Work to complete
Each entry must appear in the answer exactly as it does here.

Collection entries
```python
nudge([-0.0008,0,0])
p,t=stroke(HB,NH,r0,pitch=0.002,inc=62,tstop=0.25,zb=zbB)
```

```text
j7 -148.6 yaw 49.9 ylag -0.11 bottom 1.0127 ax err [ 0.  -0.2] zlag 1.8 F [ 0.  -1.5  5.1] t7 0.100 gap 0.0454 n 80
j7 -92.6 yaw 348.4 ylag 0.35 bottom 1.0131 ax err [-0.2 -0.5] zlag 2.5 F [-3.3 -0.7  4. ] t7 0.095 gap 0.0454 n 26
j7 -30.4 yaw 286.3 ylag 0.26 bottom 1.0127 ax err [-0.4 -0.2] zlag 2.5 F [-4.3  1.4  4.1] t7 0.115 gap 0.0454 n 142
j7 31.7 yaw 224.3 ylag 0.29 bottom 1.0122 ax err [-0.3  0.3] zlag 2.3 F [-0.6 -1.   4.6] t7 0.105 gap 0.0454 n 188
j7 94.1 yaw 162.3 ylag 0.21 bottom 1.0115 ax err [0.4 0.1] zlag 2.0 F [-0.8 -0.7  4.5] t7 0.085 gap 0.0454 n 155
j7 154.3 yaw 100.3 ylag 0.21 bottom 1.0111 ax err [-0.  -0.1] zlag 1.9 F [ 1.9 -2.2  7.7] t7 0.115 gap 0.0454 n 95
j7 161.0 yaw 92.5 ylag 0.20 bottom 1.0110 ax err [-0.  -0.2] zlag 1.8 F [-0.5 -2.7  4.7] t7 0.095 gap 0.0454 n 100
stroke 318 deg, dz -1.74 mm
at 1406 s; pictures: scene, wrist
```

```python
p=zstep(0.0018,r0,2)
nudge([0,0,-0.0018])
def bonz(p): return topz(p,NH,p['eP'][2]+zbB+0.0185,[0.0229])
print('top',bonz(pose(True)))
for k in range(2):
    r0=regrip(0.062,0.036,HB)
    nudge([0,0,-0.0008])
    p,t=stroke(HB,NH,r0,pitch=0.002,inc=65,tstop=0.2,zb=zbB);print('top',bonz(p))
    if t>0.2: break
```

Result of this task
```python
nudge([-0.0008,0,0])
p,t=stroke(HB,NH,r0,pitch=0.002,inc=62,tstop=0.25,zb=zbB)
```

```text
j7 -148.6 yaw 49.9 ylag -0.11 bottom 1.0127 ax err [ 0.  -0.2] zlag 1.8 F [ 0.  -1.5  5.1] t7 0.100 gap 0.0454 n 80
j7 -92.6 yaw 348.4 ylag 0.35 bottom 1.0131 ax err [-0.2 -0.5] zlag 2.5 F [-3.3 -0.7  4. ] t7 0.095 gap 0.0454 n 26
j7 -30.4 yaw 286.3 ylag 0.26 bottom 1.0127 ax err [-0.4 -0.2] zlag 2.5 F [-4.3  1.4  4.1] t7 0.115 gap 0.0454 n 142
j7 31.7 yaw 224.3 ylag 0.29 bottom 1.0122 ax err [-0.3  0.3] zlag 2.3 F [-0.6 -1.   4.6] t7 0.105 gap 0.0454 n 188
j7 94.1 yaw 162.3 ylag 0.21 bottom 1.0115 ax err [0.4 0.1] zlag 2.0 F [-0.8 -0.7  4.5] t7 0.085 gap 0.0454 n 155
j7 154.3 yaw 100.3 ylag 0.21 bottom 1.0111 ax err [-0.  -0.1] zlag 1.9 F [ 1.9 -2.2  7.7] t7 0.115 gap 0.0454 n 95
j7 161.0 yaw 92.5 ylag 0.20 bottom 1.0110 ax err [-0.  -0.2] zlag 1.8 F [-0.5 -2.7  4.7] t7 0.095 gap 0.0454 n 100
stroke 318 deg, dz -1.74 mm
at 1406 s; pictures: scene, wrist
```

```python
p=zstep(0.0018,r0,2)
nudge([0,0,-0.0018])
def bonz(p): return topz(p,NH,p['eP'][2]+zbB+0.0185,[0.0229])
print('top',bonz(pose(True)))
for k in range(2):
    r0=regrip(0.062,0.036,HB)
    nudge([0,0,-0.0008])
    p,t=stroke(HB,NH,r0,pitch=0.002,inc=65,tstop=0.2,zb=zbB);print('top',bonz(p))
    if t>0.2: break
```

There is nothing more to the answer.